At the university I work for, the number of highly paid administrators is stunning. Some of the Deans have one or even two assistant deans that make almost as much as their boss. You also have people in the diversity mafia making top dollar. Many of these people add little or not value to the system. There is also a loss of revenue as many minority kids go to school for free or nearly so (diversity again). Its almost comical when the Dean asks you a question via email, followed by the assistant asking the same question.
That being said, a good part of the rise is due to the skyrocketing cost of benefits, especially health insurance. The latter is not just a university problem, but academia will try to pass it on to the students.
Universities today, regurgitated propaganda from one useful idiot to another useful idiot, IMHO.
Been thre and done that. Worth every penny. And he now teaches social studies. Think he gets it RIGHT?
Not one of the professors I had could function outside the campus environment... not for one instant. They live in that rarefied and artificial world where their significance is conditional only to the campus environment.
It is something to see. In the private sector, they would be eaten alive by people with nowhere near the same ‘education’ but with tons more practical savvy and real world smarts!! They are basically so unrealistic in their approach to WORK that they could not disguise being the misfits they actually are...they would starve.

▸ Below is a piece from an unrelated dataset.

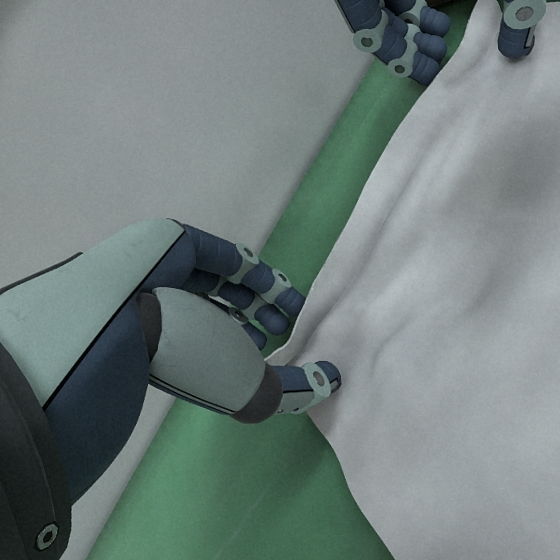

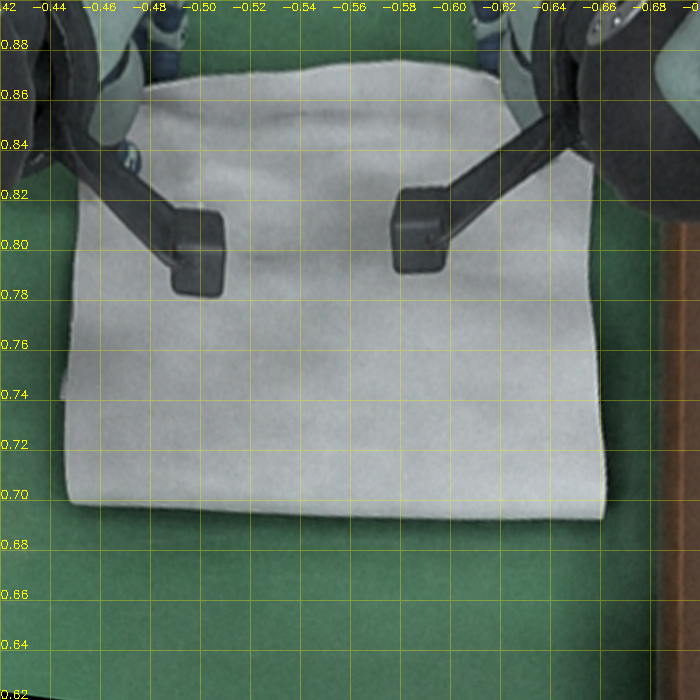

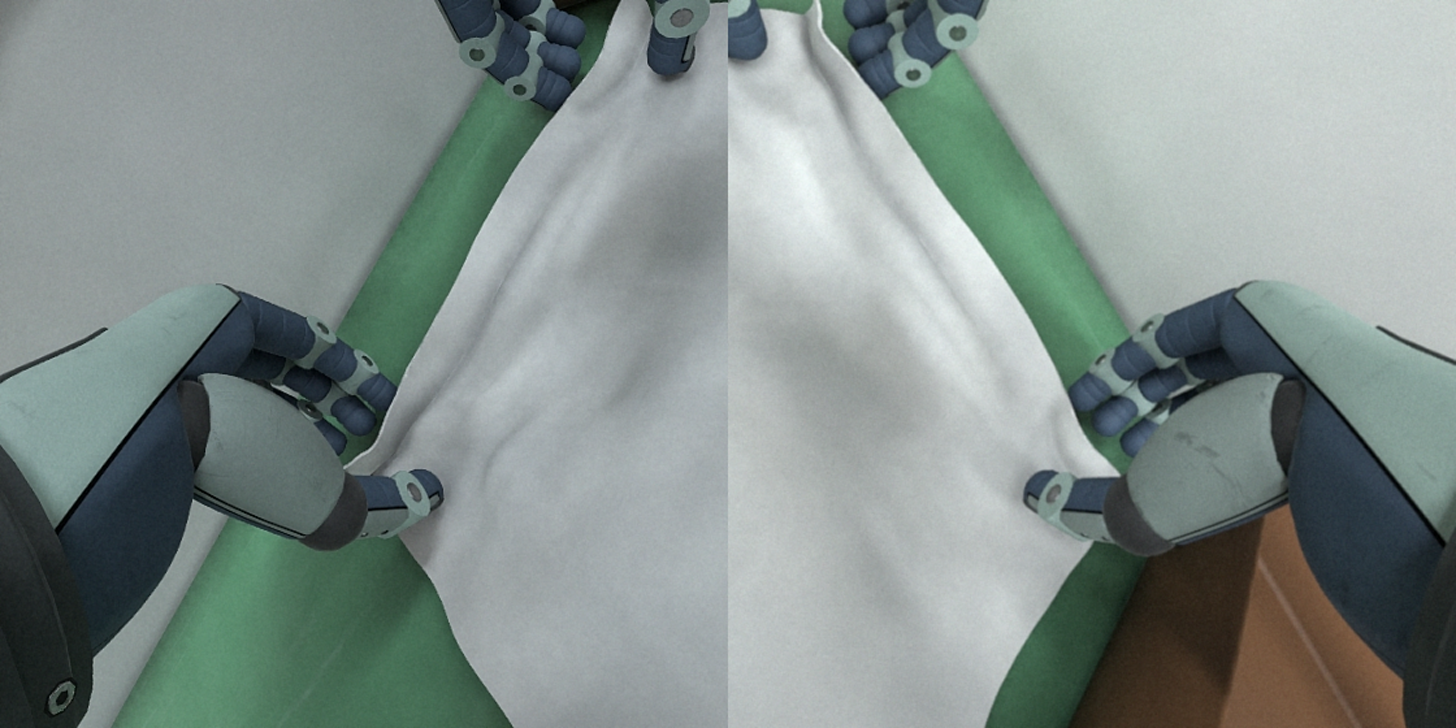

sadly Universities are all TOO relevant these days when it comes to formulating all of the crackpot ideas that go into making up Obamunism.
I'd be interested in any recommendations from fellow Freepers as to solid engineering schools, preferably not too far from the mid-Atlantic region. So far, I think Penn State, Drexel, Pitt and Princeton are on our 17 year old son's list of likely targets, with Princeton a stretch and only happening if he's offered a lot of financial aid. I suggested he look at Olin, but he's turned off by the small size. We've visited Penn State and Lehigh, and although neither one bowled him over, he and I both felt uncomfortable with Lehigh. It felt somehow confining, and it wasn't just size - more a feeling of wanting to shut up the cheerleaders who were pushing it so hard.
Thank you for any suggestions.
We'd actually like seeing him at a southern school, and we have family roots in NC on his father's side. It's worth considering.